Henry VII. had laws passed forbidding the practice known as "livery and maintenance," by which the great nobles kept at their call large bands of men, who wore the badges of their masters and were ready to support them, if need be, by force of arms. At one time the King visited the Earl of Oxford, who had been one of his strongest supporters. When he went away he found a great band of men, wearing the Earl's badge, drawn up to show him honor.

"I thank you for your good cheer," said Henry to the Earl, "but I cannot endure to have my laws broken in my sight. My attorney must speak with you."

For his disobedience to the law, the Earl was afterwards fined the great sum of £10,000.

Another means of breaking the power of the great lords was the development of a court, called (from the place where it met) the Court of Star Chamber. It was composed of high officers of the King's service, who could not be bribed or bullied, as the local juries could; and it did an excellent service in bringing to justice great men who escaped punishment in the ordinary courts. In later years, when the power of great lords no longer disturbed the land, other Kings made this court an instrument of tyranny, and it was then abolished.

Henry VII. died in 1509. He had ended the Wars of the Roses, increased the power of the crown, and gathered great sums of money into the royal treasury.
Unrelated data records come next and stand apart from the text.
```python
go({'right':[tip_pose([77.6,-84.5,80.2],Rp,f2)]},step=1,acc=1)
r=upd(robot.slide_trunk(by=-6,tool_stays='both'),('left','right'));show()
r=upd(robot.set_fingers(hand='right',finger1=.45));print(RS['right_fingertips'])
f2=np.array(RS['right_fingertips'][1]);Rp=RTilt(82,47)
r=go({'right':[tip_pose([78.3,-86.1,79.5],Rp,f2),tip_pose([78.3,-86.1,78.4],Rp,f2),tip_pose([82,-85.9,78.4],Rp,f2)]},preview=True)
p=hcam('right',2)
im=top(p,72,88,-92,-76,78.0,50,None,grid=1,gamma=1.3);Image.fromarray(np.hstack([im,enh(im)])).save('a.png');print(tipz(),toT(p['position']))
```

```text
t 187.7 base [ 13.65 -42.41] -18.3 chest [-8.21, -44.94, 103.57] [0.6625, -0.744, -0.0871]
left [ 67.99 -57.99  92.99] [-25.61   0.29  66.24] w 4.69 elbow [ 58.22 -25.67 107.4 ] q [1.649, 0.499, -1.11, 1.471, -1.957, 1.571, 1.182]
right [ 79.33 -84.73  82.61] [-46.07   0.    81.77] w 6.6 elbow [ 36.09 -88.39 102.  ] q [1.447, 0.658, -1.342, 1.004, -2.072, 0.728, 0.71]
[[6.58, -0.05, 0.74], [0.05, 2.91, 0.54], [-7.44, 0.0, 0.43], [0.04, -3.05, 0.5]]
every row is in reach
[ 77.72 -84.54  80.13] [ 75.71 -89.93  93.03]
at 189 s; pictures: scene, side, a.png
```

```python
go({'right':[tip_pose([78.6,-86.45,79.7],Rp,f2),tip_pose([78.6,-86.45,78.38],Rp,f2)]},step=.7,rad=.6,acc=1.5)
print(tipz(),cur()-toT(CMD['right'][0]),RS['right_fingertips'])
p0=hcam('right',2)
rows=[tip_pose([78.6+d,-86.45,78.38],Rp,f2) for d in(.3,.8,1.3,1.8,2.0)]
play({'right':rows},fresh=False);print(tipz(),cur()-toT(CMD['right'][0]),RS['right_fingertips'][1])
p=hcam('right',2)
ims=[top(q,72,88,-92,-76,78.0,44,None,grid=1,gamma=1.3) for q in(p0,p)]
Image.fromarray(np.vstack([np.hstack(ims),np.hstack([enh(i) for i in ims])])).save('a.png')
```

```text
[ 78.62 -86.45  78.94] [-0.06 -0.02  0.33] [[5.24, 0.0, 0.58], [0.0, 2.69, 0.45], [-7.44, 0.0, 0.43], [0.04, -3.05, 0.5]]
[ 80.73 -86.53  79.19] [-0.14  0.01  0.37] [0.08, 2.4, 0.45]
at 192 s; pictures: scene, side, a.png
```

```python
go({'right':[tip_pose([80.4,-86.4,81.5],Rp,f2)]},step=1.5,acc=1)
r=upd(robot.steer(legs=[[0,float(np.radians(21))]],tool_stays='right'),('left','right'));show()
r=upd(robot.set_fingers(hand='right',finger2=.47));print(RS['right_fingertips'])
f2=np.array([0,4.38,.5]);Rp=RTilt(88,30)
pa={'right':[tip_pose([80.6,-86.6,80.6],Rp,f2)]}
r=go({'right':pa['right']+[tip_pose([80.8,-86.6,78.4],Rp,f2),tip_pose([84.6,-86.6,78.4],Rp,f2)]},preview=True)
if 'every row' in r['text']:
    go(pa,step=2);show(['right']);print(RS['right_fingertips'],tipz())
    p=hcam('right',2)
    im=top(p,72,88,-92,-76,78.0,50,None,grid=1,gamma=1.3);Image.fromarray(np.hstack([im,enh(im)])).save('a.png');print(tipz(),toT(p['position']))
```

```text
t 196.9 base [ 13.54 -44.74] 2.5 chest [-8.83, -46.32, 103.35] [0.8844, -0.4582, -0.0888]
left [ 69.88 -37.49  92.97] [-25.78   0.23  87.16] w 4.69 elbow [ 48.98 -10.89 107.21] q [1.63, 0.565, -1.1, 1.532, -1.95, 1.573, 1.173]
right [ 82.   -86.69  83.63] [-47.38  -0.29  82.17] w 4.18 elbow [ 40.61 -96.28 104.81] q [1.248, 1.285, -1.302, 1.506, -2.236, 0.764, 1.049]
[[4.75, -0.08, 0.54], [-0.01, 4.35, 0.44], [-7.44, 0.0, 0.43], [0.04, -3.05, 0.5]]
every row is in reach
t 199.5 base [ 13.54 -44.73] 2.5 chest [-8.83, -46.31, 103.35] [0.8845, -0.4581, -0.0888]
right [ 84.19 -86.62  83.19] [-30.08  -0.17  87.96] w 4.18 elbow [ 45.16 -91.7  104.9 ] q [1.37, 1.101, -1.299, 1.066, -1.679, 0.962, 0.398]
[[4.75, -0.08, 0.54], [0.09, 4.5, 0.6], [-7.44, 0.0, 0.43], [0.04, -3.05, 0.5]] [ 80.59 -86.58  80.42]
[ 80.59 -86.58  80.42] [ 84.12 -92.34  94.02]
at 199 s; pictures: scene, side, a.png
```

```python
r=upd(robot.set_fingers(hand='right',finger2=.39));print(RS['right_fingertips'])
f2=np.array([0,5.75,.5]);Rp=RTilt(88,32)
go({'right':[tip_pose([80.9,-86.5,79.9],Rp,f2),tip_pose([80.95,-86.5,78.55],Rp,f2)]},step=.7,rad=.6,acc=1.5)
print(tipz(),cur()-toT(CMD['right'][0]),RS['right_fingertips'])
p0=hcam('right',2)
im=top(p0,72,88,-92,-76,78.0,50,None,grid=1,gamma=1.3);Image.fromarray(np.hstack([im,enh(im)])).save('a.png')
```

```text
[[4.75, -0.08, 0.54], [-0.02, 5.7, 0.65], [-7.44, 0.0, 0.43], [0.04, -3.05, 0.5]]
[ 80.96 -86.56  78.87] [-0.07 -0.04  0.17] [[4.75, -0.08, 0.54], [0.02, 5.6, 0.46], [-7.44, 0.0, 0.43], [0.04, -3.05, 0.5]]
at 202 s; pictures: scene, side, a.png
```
But, most of all, he is to be remembered because it was in his time that the Renaissance was established in England, and the way was paved for the changes which produced the Reformation of the English Church.


  1. Find out what you can about the introduction of gunpowder and the compass into Europe.
  2. Read an account of Gutenberg and the invention of printing.
  3. Write an account of Caxton and what he did for England.
  4. Tell the story of John Cabot's expeditions to America.
  5. How did the marriage of Henry VII. with Elizabeth of York help him to put down Simnel and Warbeck?
  6. Find out what you can about the Court of Star Chamber and the good work which it accomplished under the Tudors.
  7. Imagine yourself a boy or girl in the time of Henry VII. and tell about the introduction of printing.